Rob William’s Miss Fury weaves an interesting premise around an eccentric protagonist. That makes for a rather interesting, albeit familiar first issue.

WRITTEN BY: Rob Williams
ART BY: Jack Herbert
PRICE: $2.99
RELEASE: April 3rd , 2013

Miss Fury is three parts Catwoman, one part Black Panther, and one part original. Which is to say this “new” character from William’s borrows from a lot of different places. Yet, while Miss Fury should falter on these merits, it’s actually where the story succeeds the most.

The story follows a rich female who has grown so accustomed to a life of luxury that nothing seems to excite her anymore. Naturally she dons a cape and cowl, and excitement rockets back into her life. The issue picks up in the heat of a battle, and we’re quickly introduced to Miss Fury’s powers. She’s able to kick some serious ass too.
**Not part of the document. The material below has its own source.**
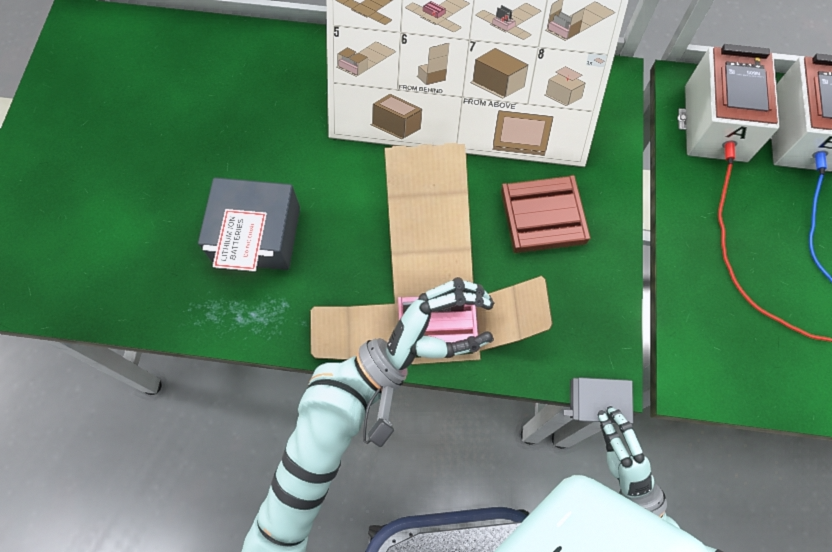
From the opening pages of the issue it is very clear Miss Fury doesn’t mess around.

After a brief introduction, we are given some background information on the protagonist. This is where the story staggers the most. We’ve seen Miss Fury’s origin a thousand times, and we’ll see it a thousand more. The whole thing proves to be unoriginal and not very interesting.
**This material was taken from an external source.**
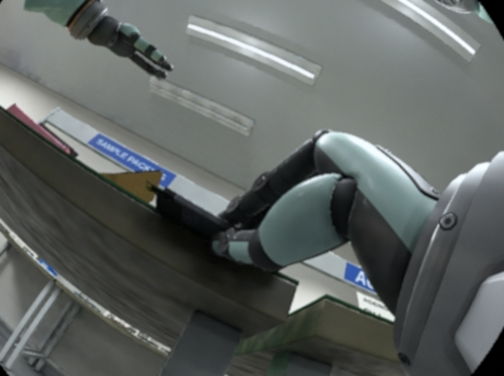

Once the actual plot picks up, the issue is in high gear. The plot involves time travel. The beat that concludes this issue left me wanting more, and left me overly excited as to the potential storylines this series could unravel. Pacing was pretty equally balanced between plot and origin. Which is a difficult thing to do in a first issue. Props have to be given to Williams for an exquisite script.

Jack Herbert’s art is clean, well motivated, and unique. His use of forced high and low perspectives gave me the feeling of looking up at, or down upon the characters with each page. A couple huge spreads really make the issue come to life, particularly a page with shattering glass, or a full page of our protagonist in the bathtub. The art is so dynamic that the entire issue flows with unprecedented speed. Herbert’s attention to facial expressions reminded me of some of Steve Dillion’s work on “Preacher”. Which is a compliment of the highest order. One of his character designs surely must be a tribute to Dillion, if not I’ll eat my damn hat.

“Miss Fury” # 1 is an impressive first issue with a protagonist that we’ve all seen before. Yet, an imaginative and original plot and some rather impressive art let this book stand out among the other number one’s out there. If the frenzied pace keeps up, and the setup from this issue has proper payoff, we’re looking at one helluva great new series.